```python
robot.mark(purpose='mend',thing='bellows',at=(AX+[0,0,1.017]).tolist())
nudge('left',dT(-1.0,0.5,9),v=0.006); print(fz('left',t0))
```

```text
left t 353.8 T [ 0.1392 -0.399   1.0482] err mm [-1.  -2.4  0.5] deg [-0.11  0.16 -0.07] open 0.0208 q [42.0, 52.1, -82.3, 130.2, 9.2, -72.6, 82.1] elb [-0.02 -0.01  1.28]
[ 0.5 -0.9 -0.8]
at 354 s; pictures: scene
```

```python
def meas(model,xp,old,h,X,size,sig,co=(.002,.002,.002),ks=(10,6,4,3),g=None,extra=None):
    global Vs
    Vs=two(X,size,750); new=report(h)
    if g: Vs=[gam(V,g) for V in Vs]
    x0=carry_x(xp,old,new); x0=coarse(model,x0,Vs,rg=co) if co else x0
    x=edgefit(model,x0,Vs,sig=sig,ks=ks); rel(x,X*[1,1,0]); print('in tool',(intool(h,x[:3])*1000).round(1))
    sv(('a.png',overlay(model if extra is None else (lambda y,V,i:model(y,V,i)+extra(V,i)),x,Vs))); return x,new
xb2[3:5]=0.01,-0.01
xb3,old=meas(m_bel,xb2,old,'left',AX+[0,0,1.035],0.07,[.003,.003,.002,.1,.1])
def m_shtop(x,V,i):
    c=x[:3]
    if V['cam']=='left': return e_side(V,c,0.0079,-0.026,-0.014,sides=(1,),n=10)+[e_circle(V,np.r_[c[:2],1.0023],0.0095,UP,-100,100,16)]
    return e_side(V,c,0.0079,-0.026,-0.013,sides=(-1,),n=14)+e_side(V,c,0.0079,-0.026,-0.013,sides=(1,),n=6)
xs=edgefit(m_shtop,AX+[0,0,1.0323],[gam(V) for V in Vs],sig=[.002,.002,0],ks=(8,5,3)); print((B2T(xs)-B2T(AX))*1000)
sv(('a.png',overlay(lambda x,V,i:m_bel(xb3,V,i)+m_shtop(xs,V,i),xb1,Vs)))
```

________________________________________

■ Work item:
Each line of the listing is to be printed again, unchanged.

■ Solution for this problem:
```python
robot.mark(purpose='mend',thing='bellows',at=(AX+[0,0,1.017]).tolist())
nudge('left',dT(-1.0,0.5,9),v=0.006); print(fz('left',t0))
```

```text
left t 353.8 T [ 0.1392 -0.399   1.0482] err mm [-1.  -2.4  0.5] deg [-0.11  0.16 -0.07] open 0.0208 q [42.0, 52.1, -82.3, 130.2, 9.2, -72.6, 82.1] elb [-0.02 -0.01  1.28]
[ 0.5 -0.9 -0.8]
at 354 s; pictures: scene
```

```python
def meas(model,xp,old,h,X,size,sig,co=(.002,.002,.002),ks=(10,6,4,3),g=None,extra=None):
    global Vs
    Vs=two(X,size,750); new=report(h)
    if g: Vs=[gam(V,g) for V in Vs]
    x0=carry_x(xp,old,new); x0=coarse(model,x0,Vs,rg=co) if co else x0
    x=edgefit(model,x0,Vs,sig=sig,ks=ks); rel(x,X*[1,1,0]); print('in tool',(intool(h,x[:3])*1000).round(1))
    sv(('a.png',overlay(model if extra is None else (lambda y,V,i:model(y,V,i)+extra(V,i)),x,Vs))); return x,new
xb2[3:5]=0.01,-0.01
xb3,old=meas(m_bel,xb2,old,'left',AX+[0,0,1.035],0.07,[.003,.003,.002,.1,.1])
def m_shtop(x,V,i):
    c=x[:3]
    if V['cam']=='left': return e_side(V,c,0.0079,-0.026,-0.014,sides=(1,),n=10)+[e_circle(V,np.r_[c[:2],1.0023],0.0095,UP,-100,100,16)]
    return e_side(V,c,0.0079,-0.026,-0.013,sides=(-1,),n=14)+e_side(V,c,0.0079,-0.026,-0.013,sides=(1,),n=6)
xs=edgefit(m_shtop,AX+[0,0,1.0323],[gam(V) for V in Vs],sig=[.002,.002,0],ks=(8,5,3)); print((B2T(xs)-B2T(AX))*1000)
sv(('a.png',overlay(lambda x,V,i:m_bel(xb3,V,i)+m_shtop(xs,V,i),xb1,Vs)))
```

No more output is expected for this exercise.